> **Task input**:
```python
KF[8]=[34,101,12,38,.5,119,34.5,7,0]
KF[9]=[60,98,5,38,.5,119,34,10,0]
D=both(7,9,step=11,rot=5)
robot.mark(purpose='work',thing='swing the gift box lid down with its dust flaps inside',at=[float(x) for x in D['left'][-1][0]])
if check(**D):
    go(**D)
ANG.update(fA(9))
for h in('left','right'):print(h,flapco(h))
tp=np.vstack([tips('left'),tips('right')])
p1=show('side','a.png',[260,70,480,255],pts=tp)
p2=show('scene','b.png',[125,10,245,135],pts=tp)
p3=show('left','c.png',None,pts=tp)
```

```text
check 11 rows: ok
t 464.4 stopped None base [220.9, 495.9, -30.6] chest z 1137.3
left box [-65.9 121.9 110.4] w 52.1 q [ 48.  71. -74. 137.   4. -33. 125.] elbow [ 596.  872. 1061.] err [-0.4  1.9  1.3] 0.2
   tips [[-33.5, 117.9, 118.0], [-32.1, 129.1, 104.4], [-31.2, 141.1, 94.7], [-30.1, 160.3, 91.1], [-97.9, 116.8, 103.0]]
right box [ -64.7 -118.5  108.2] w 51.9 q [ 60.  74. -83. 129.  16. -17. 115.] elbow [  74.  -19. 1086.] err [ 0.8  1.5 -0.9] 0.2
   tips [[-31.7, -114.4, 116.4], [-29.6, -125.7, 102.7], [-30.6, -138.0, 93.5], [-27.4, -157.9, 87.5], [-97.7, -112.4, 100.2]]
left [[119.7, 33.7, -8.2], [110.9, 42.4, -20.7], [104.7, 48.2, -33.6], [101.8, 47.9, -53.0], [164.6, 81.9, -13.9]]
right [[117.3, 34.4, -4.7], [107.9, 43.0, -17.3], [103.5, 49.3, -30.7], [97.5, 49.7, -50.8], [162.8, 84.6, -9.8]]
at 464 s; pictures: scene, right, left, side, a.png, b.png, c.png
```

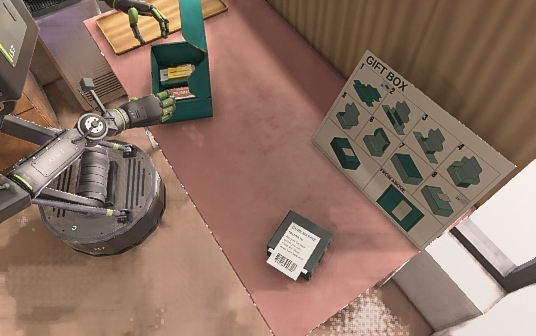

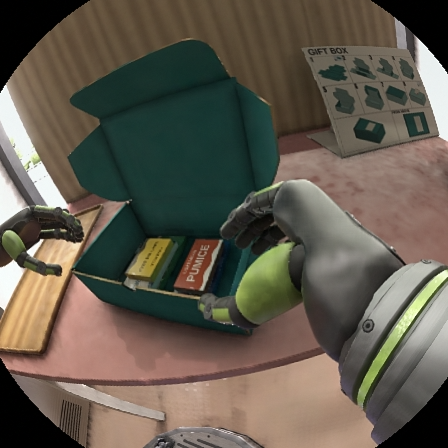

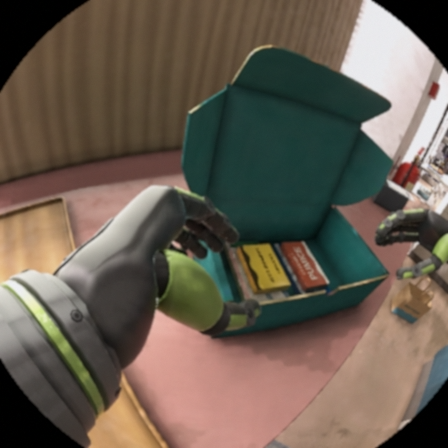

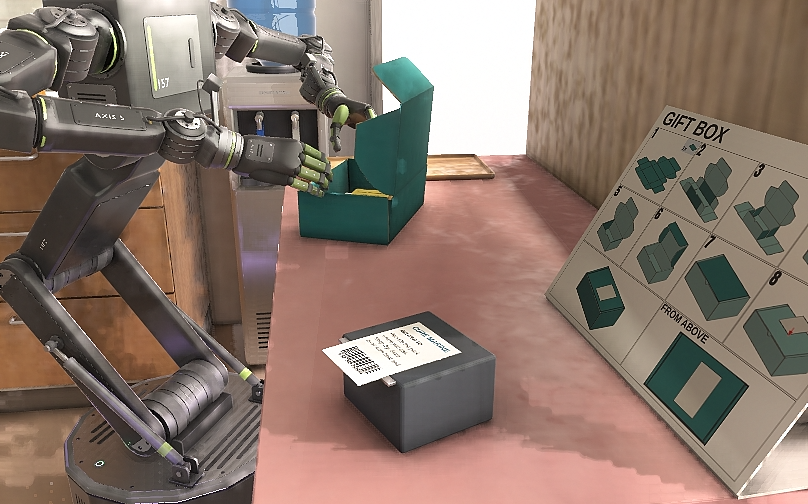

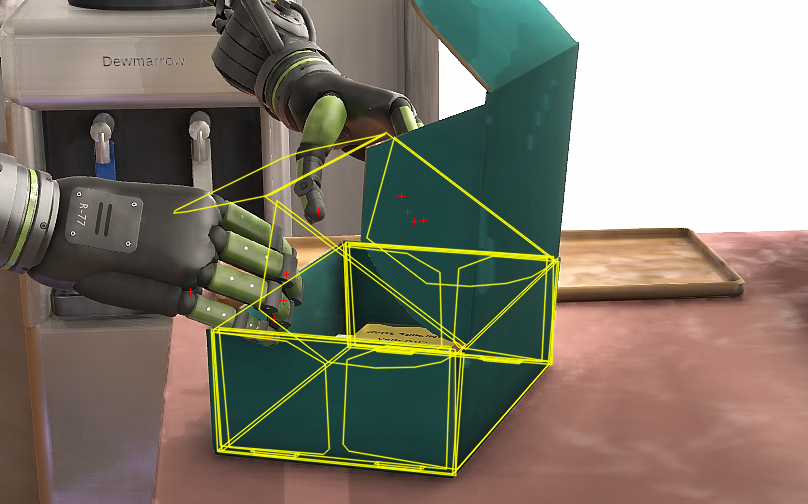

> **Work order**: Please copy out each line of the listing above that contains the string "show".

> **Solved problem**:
p1=show('side','a.png',[260,70,480,255],pts=tp)
p2=show('scene','b.png',[125,10,245,135],pts=tp)
p3=show('left','c.png',None,pts=tp)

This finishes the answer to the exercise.